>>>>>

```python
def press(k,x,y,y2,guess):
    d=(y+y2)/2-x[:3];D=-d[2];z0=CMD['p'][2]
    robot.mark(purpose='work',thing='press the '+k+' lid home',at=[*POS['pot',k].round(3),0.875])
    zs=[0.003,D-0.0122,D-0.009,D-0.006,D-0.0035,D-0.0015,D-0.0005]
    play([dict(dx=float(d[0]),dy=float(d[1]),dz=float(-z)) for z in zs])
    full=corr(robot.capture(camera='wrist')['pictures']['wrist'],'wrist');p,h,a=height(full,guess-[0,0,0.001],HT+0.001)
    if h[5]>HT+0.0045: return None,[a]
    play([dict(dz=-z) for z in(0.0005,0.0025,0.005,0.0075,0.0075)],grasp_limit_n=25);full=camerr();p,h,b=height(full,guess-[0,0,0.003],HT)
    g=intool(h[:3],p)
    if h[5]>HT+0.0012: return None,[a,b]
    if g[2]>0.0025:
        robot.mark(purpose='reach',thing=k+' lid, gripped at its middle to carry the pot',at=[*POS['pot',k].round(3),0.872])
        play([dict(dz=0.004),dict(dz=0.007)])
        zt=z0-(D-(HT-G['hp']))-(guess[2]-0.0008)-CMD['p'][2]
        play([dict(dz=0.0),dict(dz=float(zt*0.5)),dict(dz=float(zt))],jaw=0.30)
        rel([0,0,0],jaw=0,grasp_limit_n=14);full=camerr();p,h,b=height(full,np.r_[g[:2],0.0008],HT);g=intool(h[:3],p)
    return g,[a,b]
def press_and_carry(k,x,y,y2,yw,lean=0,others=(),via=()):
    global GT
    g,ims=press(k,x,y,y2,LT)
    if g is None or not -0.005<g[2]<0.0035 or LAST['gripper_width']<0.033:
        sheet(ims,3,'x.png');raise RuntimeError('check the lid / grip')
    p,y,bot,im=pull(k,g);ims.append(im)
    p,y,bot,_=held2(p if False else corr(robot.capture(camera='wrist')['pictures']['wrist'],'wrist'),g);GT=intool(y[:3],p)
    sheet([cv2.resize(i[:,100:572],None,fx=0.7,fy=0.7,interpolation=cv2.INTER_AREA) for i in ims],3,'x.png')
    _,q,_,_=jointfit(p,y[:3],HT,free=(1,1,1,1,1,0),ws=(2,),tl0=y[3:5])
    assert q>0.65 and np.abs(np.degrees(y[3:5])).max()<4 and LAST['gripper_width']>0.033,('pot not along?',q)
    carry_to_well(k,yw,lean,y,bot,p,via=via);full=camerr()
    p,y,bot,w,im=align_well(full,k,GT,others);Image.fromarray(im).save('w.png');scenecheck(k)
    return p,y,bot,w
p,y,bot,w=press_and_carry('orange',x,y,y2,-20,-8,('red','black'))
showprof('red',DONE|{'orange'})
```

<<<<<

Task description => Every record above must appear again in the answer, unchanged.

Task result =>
```python
def press(k,x,y,y2,guess):
    d=(y+y2)/2-x[:3];D=-d[2];z0=CMD['p'][2]
    robot.mark(purpose='work',thing='press the '+k+' lid home',at=[*POS['pot',k].round(3),0.875])
    zs=[0.003,D-0.0122,D-0.009,D-0.006,D-0.0035,D-0.0015,D-0.0005]
    play([dict(dx=float(d[0]),dy=float(d[1]),dz=float(-z)) for z in zs])
    full=corr(robot.capture(camera='wrist')['pictures']['wrist'],'wrist');p,h,a=height(full,guess-[0,0,0.001],HT+0.001)
    if h[5]>HT+0.0045: return None,[a]
    play([dict(dz=-z) for z in(0.0005,0.0025,0.005,0.0075,0.0075)],grasp_limit_n=25);full=camerr();p,h,b=height(full,guess-[0,0,0.003],HT)
    g=intool(h[:3],p)
    if h[5]>HT+0.0012: return None,[a,b]
    if g[2]>0.0025:
        robot.mark(purpose='reach',thing=k+' lid, gripped at its middle to carry the pot',at=[*POS['pot',k].round(3),0.872])
        play([dict(dz=0.004),dict(dz=0.007)])
        zt=z0-(D-(HT-G['hp']))-(guess[2]-0.0008)-CMD['p'][2]
        play([dict(dz=0.0),dict(dz=float(zt*0.5)),dict(dz=float(zt))],jaw=0.30)
        rel([0,0,0],jaw=0,grasp_limit_n=14);full=camerr();p,h,b=height(full,np.r_[g[:2],0.0008],HT);g=intool(h[:3],p)
    return g,[a,b]
def press_and_carry(k,x,y,y2,yw,lean=0,others=(),via=()):
    global GT
    g,ims=press(k,x,y,y2,LT)
    if g is None or not -0.005<g[2]<0.0035 or LAST['gripper_width']<0.033:
        sheet(ims,3,'x.png');raise RuntimeError('check the lid / grip')
    p,y,bot,im=pull(k,g);ims.append(im)
    p,y,bot,_=held2(p if False else corr(robot.capture(camera='wrist')['pictures']['wrist'],'wrist'),g);GT=intool(y[:3],p)
    sheet([cv2.resize(i[:,100:572],None,fx=0.7,fy=0.7,interpolation=cv2.INTER_AREA) for i in ims],3,'x.png')
    _,q,_,_=jointfit(p,y[:3],HT,free=(1,1,1,1,1,0),ws=(2,),tl0=y[3:5])
    assert q>0.65 and np.abs(np.degrees(y[3:5])).max()<4 and LAST['gripper_width']>0.033,('pot not along?',q)
    carry_to_well(k,yw,lean,y,bot,p,via=via);full=camerr()
    p,y,bot,w,im=align_well(full,k,GT,others);Image.fromarray(im).save('w.png');scenecheck(k)
    return p,y,bot,w
p,y,bot,w=press_and_carry('orange',x,y,y2,-20,-8,('red','black'))
showprof('red',DONE|{'orange'})
```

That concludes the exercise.